8. The method for assembling and lifting the electrically driven, conveniently assembled, adjustable polygonal arch frame according to claim 7, characterized in that, The intelligent control component executes an environment-strain dual-closed-loop active control process, including the following steps: (a) The system performs a power-on self-test, conducting a full-channel inspection of the sensing module, telescopic components, and communication bus; (b) The sensing module collects the current environmental parameter vector and structural response vector and transmits them to the control module; (c) The control module calculates the real-time internal force distribution of the arch frame structure through an online-updated digital twin model; (d) The control module calls the preset environment-load mapping library and obtains the equivalent static load based on the environment parameter vector; (e) The control module uses the minimum strain energy as the objective function and material strength and overall stability as constraints to solve for the optimal shape vector of the arch frame structure and convert it into the target stroke of each of the aforementioned expansion joints; (f) The execution module drives each of the telescopic components to track the target stroke through parallel PID closed-loop drive, thereby achieving active shape adjustment; (g) If the measured strain or wind speed collected by the sensing module exceeds the preset threshold or the snowfall exceeds the preset threshold, the control module immediately triggers the emergency mode adjustment strategy and uploads alarm information. After 30 seconds, it returns to step (a) and executes it repeatedly.
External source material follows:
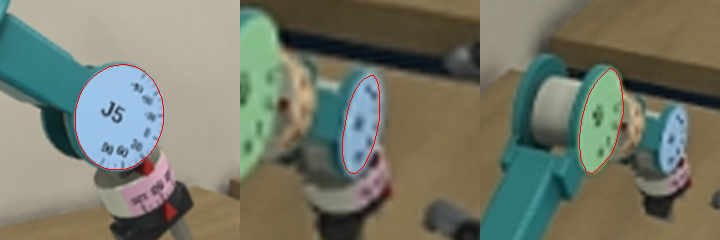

9. The method for assembling and lifting the electrically driven, conveniently assembled, adjustable polygonal arch frame according to claim 8, characterized in that, Based on a pre-set environment-load mapping library, the equivalent static load is obtained from the environmental parameter vector. If the measured strain or wind speed collected by the sensing module exceeds a preset threshold, or the snowfall exceeds a preset threshold, the control module immediately triggers an emergency morphological adjustment strategy; or When the measured strain of any of the standard arch segments enters the range of 0.6εy,T to 0.8εy,T; The adjustment program is initiated, and the intelligent control component activates the local fine-tuning law, which only makes a stroke adjustment of ≤±1mm to the two adjacent expansion joints of the corresponding standard arch segment, so that the bending moment of the segment decreases by ≥5%. After each fine-tuning, a preset time is waited. If the strain attenuation rate is ≥1µε / s, the fine-tuning is confirmed to be effective. If multiple consecutive fine-tunings still cannot curb the strain growth, a structural fatigue warning is reported.
10. The method for assembling and lifting the electrically driven, conveniently assembled, adjustable-form polygonal arch frame according to claim 8, characterized in that, The intelligent control component has a built-in power failure / failure safety strategy. When a communication interruption or a failure of the main controller of the control module is detected, it immediately switches to constant pressure conformal mode, locks the current stroke of all telescopic components, and triggers an audible and visual alarm. When a step difference of ≥2mm is detected in the telescopic components, a hardware emergency stop is executed, triggering the hydraulic control check valve to lock the oil circuit or the motor to de-energize and brake, to prevent sudden changes in the shape of the arch frame structure.